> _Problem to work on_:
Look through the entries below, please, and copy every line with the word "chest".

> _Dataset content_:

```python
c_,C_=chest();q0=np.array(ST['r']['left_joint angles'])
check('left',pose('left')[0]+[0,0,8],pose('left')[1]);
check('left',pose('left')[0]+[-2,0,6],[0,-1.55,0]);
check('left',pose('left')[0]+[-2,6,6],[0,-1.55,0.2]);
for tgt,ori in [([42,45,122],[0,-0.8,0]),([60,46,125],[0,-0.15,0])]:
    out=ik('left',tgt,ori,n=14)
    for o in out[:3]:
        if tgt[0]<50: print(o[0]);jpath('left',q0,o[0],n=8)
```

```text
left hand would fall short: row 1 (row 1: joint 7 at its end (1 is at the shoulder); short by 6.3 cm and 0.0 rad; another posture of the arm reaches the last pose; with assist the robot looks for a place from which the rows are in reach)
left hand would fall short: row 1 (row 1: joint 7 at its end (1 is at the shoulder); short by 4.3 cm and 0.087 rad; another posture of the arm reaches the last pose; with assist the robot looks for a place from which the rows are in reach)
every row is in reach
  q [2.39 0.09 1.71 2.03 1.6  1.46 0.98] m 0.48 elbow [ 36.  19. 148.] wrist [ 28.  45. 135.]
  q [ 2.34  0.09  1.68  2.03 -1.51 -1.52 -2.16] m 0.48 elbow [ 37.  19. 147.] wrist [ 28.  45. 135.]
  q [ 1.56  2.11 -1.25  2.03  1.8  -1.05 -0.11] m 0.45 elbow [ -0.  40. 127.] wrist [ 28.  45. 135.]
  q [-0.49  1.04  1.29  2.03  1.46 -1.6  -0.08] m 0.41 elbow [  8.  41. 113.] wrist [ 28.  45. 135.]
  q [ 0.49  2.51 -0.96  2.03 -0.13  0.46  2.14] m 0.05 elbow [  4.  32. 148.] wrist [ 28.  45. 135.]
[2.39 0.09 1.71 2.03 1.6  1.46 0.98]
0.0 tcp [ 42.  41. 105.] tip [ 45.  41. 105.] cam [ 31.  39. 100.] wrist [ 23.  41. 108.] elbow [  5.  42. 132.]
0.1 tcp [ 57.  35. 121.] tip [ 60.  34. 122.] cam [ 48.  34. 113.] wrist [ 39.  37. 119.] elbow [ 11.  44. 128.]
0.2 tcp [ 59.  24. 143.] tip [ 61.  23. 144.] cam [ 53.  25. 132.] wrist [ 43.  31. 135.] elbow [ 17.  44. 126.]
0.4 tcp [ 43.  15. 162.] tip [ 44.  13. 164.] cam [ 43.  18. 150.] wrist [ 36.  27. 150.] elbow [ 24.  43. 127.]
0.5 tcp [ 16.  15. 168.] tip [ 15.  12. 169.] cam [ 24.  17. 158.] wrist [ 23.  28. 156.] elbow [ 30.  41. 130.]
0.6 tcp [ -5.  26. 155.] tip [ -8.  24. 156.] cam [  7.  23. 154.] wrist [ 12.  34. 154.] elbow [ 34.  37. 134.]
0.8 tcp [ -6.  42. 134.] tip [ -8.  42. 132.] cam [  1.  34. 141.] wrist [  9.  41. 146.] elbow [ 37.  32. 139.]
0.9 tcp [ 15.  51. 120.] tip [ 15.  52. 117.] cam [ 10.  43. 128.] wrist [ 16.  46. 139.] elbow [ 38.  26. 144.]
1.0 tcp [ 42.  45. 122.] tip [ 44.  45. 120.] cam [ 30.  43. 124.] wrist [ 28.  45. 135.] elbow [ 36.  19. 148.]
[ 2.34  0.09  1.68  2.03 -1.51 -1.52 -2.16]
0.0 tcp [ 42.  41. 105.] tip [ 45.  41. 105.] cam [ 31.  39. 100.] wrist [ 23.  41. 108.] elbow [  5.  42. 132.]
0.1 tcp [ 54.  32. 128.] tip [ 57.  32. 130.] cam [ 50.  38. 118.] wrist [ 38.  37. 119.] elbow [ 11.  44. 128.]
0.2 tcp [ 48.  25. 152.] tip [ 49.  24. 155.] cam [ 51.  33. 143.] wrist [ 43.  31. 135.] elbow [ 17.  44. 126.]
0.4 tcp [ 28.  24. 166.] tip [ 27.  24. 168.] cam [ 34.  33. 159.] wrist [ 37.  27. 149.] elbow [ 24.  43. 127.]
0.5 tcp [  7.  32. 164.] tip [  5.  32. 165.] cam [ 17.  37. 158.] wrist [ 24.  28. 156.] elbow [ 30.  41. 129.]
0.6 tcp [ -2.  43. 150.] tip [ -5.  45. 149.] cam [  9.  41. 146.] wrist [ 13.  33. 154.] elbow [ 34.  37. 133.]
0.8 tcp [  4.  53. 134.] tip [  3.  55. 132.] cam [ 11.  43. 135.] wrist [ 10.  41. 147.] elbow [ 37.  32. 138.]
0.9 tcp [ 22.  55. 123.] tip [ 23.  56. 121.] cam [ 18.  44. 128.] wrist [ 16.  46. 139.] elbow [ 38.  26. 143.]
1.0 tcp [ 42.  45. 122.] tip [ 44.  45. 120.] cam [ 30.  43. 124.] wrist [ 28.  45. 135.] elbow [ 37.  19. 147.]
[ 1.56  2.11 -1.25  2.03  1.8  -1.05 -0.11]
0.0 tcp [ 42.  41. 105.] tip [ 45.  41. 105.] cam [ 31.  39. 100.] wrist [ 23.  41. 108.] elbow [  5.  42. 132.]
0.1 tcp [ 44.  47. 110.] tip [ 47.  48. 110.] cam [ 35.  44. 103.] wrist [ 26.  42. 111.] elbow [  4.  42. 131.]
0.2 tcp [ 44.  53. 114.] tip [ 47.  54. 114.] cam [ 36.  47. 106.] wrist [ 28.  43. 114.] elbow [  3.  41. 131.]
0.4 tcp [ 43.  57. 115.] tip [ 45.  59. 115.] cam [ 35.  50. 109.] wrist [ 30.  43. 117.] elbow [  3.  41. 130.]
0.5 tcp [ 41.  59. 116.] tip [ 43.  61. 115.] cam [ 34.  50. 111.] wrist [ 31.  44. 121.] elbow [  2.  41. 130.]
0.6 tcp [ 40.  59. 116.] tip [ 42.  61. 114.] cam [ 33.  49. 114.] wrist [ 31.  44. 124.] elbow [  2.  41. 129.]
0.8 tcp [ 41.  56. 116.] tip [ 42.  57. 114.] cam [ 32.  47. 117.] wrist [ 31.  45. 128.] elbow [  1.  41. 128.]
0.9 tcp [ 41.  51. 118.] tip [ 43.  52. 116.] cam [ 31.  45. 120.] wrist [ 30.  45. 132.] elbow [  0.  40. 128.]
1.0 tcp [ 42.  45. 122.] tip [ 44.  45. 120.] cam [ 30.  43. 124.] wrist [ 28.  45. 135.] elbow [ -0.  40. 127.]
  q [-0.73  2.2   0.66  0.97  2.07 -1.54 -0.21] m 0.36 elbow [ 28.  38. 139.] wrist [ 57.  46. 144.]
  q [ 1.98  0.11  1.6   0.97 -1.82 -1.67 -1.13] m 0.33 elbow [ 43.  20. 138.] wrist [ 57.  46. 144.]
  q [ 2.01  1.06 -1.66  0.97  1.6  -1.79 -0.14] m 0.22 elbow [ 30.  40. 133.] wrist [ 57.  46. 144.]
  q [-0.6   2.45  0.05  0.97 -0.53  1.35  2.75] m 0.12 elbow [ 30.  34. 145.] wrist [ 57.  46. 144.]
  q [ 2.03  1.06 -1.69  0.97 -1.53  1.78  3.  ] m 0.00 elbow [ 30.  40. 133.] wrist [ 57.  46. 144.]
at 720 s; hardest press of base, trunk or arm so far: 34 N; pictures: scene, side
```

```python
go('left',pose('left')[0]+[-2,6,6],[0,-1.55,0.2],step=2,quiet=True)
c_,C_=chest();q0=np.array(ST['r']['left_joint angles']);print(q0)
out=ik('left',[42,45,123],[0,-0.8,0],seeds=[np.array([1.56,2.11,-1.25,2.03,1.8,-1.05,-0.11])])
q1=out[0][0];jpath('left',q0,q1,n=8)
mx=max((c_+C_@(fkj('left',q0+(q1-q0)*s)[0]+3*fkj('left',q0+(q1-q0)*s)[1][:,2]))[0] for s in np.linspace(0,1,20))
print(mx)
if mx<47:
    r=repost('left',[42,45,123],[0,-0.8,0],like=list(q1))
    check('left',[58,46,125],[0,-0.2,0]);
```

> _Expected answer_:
c_,C_=chest();q0=np.array(ST['r']['left_joint angles'])
c_,C_=chest();q0=np.array(ST['r']['left_joint angles']);print(q0)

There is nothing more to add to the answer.